BMF streicht den Pommes-Erlass

Bald keine Vereinfachungsregelung mehr für innergemeinschaftliches Verbringen

Das BMF streicht mit Schreiben vom 23.04.2018 den sog. Pommes-Erlass. Bisher konnte ein im übrigen Gemeinschaftsgebiet ansässiger Lieferant unter bestimmten Voraussetzungen gegenüber seinen deutschen Kunden mit deutscher Umsatzsteuer abrechnen, auch wenn der Abnehmer der Ware bereits zum Zeitpunkt der Versendung im Abgangsland feststand. Als Grund nennt das BMF die Vermeidung des Risikos von Steuerausfällen. Die Änderung ist auf alle offenen Fälle anwendbar. Den deutschen Abnehmern räumt das BMF für den Vorsteuerabzug eine Übergangsfrist bis 31.12.2018 ein.

1. Bisherige Rechtslage

Beliefert ein im übrigen Gemeinschaftsgebiet ansässiger Lieferant Unternehmer in Deutschland, liegt grundsätzlich eine innergemeinschaftliche Lieferung vor. Ein innergemeinschaftliches Verbringen und eine anschließende Inlandslieferung sind grundsätzlich zumindest dann ausgeschlossen, wenn für den Lieferanten zum Zeitpunkt der Versendung im Ausland feststeht, wer der Abnehmer ist.

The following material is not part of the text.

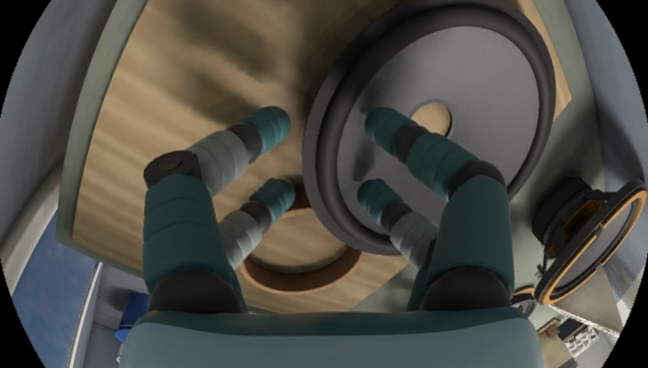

Die Finanzverwaltung ließ in der Vergangenheit jedoch eine solche Behandlung der Umsätze aus Vereinfachungsgründen gem. Abschn. 1a.2 Abs. 14 UStAE unter bestimmten Voraussetzungen zu. Den Namen „Pommes-Erlass“ erhielt die Regelung aufgrund des erläuternden Beispiels im UStAE, in dem ein niederländischer Lieferant deutsche Abnehmer mit Pommes belieferte.

Danach konnte der Lieferant seine Lieferungen gegenüber deutschen Kunden bisher mit deutscher Umsatzsteuer abrechnen. Die Vereinfachung ist vor allem bei kleineren Kunden hilfreich, die keine Erfahrungen mit dem Warenbezug aus dem übrigen Gemeinschaftsgebiet haben. Zudem nutzten einige Unternehmen die Vereinfachungsregel auch dazu, die eigenen Abrechnungs- und Buchhaltungsprozesse zu vereinheitlichen. Außerdem können die Lieferanten in gewissem Umfang die Herkunft der gelieferten Gegenstände verschleiern, da auf der Rechnung lediglich die deutsche USt-IdNr. des Lieferanten und nicht die des tatsächlichen Abgangslandes genannt werden muss.

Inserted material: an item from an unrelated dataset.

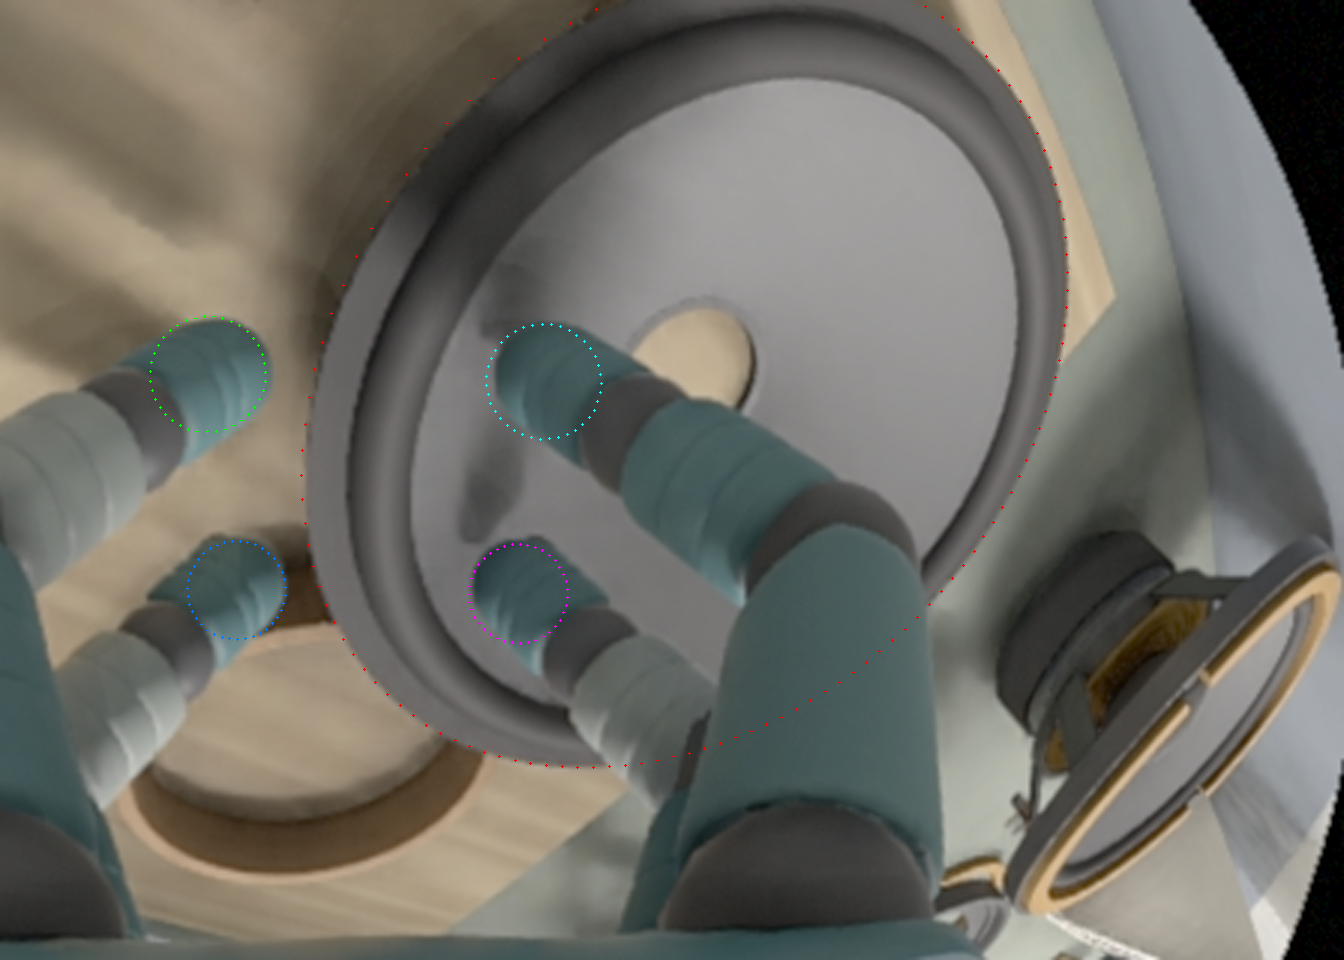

2. Neue Rechtslage und zeitliche Anwendung

Das BMF streicht den Pommes-Erlass ersatzlos aus dem UStAE. Steht der Abnehmer der Lieferung bereits zum Zeitpunkt der Versendung fest, ist die Lieferung stets als innergemeinschaftliche Lieferung zu behandeln. Dies gilt grundsätzlich für alle noch offenen Fälle. Allerdings gewährt das BMF für den Vorsteuerabzug deutscher Abnehmer eine Übergangsfrist bis 31.12.2018. Bis zu diesem Zeitpunkt beanstandet es die deutsche Finanzverwaltung nicht, wenn die Abnehmer aus Rechnungen auf Grundlage des bisherigen Pommes-Erlasses Vorsteuern geltend machen.

3. Handlungsbedarf

Das BMF entzieht mit der Streichung des Pommes-Erlasses der vereinfachten Abrechnung grundsätzlich mit sofortiger Wirkung die Rechtsgrundlage (auch für in der Vergangenheit liegende, noch offene Umsätze!).

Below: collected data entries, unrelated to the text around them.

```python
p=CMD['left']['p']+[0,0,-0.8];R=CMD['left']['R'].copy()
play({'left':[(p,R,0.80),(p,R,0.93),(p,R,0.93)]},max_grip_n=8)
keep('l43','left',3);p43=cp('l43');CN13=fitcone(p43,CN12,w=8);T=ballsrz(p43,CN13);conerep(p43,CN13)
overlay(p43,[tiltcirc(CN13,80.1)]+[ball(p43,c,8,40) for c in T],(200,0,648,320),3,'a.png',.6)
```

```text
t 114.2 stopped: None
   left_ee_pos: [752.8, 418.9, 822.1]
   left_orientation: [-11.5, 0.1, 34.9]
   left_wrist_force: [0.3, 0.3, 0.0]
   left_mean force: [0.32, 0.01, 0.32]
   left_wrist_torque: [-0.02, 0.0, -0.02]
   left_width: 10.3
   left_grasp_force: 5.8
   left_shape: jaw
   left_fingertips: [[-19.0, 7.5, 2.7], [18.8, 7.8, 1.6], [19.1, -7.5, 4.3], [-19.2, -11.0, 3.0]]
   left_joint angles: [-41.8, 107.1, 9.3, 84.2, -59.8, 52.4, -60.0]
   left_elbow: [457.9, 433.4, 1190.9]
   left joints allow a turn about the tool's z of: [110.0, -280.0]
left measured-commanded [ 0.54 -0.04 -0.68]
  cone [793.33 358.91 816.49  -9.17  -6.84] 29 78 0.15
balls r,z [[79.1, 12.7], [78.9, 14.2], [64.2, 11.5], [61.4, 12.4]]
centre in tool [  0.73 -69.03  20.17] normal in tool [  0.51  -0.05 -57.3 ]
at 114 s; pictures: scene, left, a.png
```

Betroffene Unternehmen müssen schnellstmöglich Fälle des Pommes-Erlasses identifizieren und ihre Abrechnungspraxis ändern. Für die Abnehmer dürfte dies in vielen Fällen kaum zu bewerkstelligen sein. Schließlich sind sie in der Vergangenheit von ihrem Lieferanten bewusst im Unklaren darüber gelassen worden, ob ein Fall des Pommes-Erlasses vorliegt. Im Zweifel sollten Unternehmer ihre im Ausland ansässigen Lieferanten kontaktieren, um zu klären, ob die Rechnungen des Lieferanten unter den Pommes-Erlass fallen. Denn spätestens mit Ablauf der Übergangsfrist liegt das Risiko ganz überwiegend nicht beim ausländischen Lieferanten, sondern beim deutschen Abnehmer.

Autor: Dr. Christian Salder, Rechtsanwalt, Steuerberater, Fachanwalt für Steuerrecht, KMLZ.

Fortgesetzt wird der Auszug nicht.